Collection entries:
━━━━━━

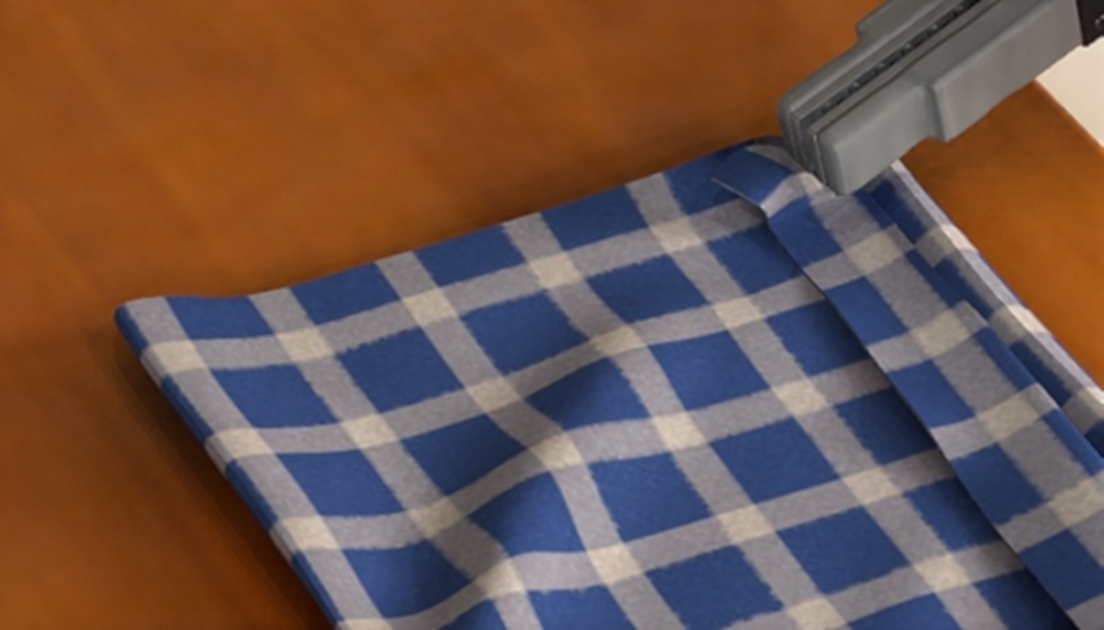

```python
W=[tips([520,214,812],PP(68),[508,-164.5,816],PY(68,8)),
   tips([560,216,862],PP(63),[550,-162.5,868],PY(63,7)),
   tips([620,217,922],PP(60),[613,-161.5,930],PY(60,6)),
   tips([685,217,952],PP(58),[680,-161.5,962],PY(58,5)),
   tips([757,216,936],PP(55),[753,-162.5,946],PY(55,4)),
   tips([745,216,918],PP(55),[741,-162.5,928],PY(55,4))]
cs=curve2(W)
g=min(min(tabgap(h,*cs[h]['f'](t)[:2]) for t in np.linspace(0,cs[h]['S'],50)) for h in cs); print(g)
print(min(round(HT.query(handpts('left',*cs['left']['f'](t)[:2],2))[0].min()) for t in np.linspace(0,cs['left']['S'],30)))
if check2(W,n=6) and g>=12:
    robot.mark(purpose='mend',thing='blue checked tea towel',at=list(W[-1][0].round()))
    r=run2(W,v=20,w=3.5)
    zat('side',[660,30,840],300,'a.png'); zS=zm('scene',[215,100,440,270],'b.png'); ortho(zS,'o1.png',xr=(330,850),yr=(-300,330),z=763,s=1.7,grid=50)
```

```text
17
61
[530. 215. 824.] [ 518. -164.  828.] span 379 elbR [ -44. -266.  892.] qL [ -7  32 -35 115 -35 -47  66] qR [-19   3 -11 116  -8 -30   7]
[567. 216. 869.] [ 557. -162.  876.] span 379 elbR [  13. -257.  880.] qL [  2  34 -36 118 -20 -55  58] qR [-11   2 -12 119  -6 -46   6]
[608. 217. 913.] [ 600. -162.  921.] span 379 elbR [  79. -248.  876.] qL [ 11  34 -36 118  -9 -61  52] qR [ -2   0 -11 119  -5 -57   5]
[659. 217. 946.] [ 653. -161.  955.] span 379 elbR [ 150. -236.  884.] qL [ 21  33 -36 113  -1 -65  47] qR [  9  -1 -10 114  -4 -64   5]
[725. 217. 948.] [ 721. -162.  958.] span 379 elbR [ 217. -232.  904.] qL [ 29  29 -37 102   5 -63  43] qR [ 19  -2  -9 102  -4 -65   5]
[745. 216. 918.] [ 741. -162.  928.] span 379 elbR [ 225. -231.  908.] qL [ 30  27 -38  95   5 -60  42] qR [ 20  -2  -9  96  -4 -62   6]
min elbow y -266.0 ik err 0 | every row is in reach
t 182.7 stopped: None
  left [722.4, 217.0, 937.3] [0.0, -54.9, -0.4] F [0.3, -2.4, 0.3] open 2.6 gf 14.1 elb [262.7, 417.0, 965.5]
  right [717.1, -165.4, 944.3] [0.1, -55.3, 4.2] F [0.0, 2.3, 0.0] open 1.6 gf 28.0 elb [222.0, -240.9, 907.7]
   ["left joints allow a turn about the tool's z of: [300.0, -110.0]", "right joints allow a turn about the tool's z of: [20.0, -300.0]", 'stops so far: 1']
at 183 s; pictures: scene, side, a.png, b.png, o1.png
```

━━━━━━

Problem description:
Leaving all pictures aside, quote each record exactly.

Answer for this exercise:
```python
W=[tips([520,214,812],PP(68),[508,-164.5,816],PY(68,8)),
   tips([560,216,862],PP(63),[550,-162.5,868],PY(63,7)),
   tips([620,217,922],PP(60),[613,-161.5,930],PY(60,6)),
   tips([685,217,952],PP(58),[680,-161.5,962],PY(58,5)),
   tips([757,216,936],PP(55),[753,-162.5,946],PY(55,4)),
   tips([745,216,918],PP(55),[741,-162.5,928],PY(55,4))]
cs=curve2(W)
g=min(min(tabgap(h,*cs[h]['f'](t)[:2]) for t in np.linspace(0,cs[h]['S'],50)) for h in cs); print(g)
print(min(round(HT.query(handpts('left',*cs['left']['f'](t)[:2],2))[0].min()) for t in np.linspace(0,cs['left']['S'],30)))
if check2(W,n=6) and g>=12:
    robot.mark(purpose='mend',thing='blue checked tea towel',at=list(W[-1][0].round()))
    r=run2(W,v=20,w=3.5)
    zat('side',[660,30,840],300,'a.png'); zS=zm('scene',[215,100,440,270],'b.png'); ortho(zS,'o1.png',xr=(330,850),yr=(-300,330),z=763,s=1.7,grid=50)
```

```text
17
61
[530. 215. 824.] [ 518. -164.  828.] span 379 elbR [ -44. -266.  892.] qL [ -7  32 -35 115 -35 -47  66] qR [-19   3 -11 116  -8 -30   7]
[567. 216. 869.] [ 557. -162.  876.] span 379 elbR [  13. -257.  880.] qL [  2  34 -36 118 -20 -55  58] qR [-11   2 -12 119  -6 -46   6]
[608. 217. 913.] [ 600. -162.  921.] span 379 elbR [  79. -248.  876.] qL [ 11  34 -36 118  -9 -61  52] qR [ -2   0 -11 119  -5 -57   5]
[659. 217. 946.] [ 653. -161.  955.] span 379 elbR [ 150. -236.  884.] qL [ 21  33 -36 113  -1 -65  47] qR [  9  -1 -10 114  -4 -64   5]
[725. 217. 948.] [ 721. -162.  958.] span 379 elbR [ 217. -232.  904.] qL [ 29  29 -37 102   5 -63  43] qR [ 19  -2  -9 102  -4 -65   5]
[745. 216. 918.] [ 741. -162.  928.] span 379 elbR [ 225. -231.  908.] qL [ 30  27 -38  95   5 -60  42] qR [ 20  -2  -9  96  -4 -62   6]
min elbow y -266.0 ik err 0 | every row is in reach
t 182.7 stopped: None
  left [722.4, 217.0, 937.3] [0.0, -54.9, -0.4] F [0.3, -2.4, 0.3] open 2.6 gf 14.1 elb [262.7, 417.0, 965.5]
  right [717.1, -165.4, 944.3] [0.1, -55.3, 4.2] F [0.0, 2.3, 0.0] open 1.6 gf 28.0 elb [222.0, -240.9, 907.7]
   ["left joints allow a turn about the tool's z of: [300.0, -110.0]", "right joints allow a turn about the tool's z of: [20.0, -300.0]", 'stops so far: 1']
at 183 s; pictures: scene, side, a.png, b.png, o1.png
```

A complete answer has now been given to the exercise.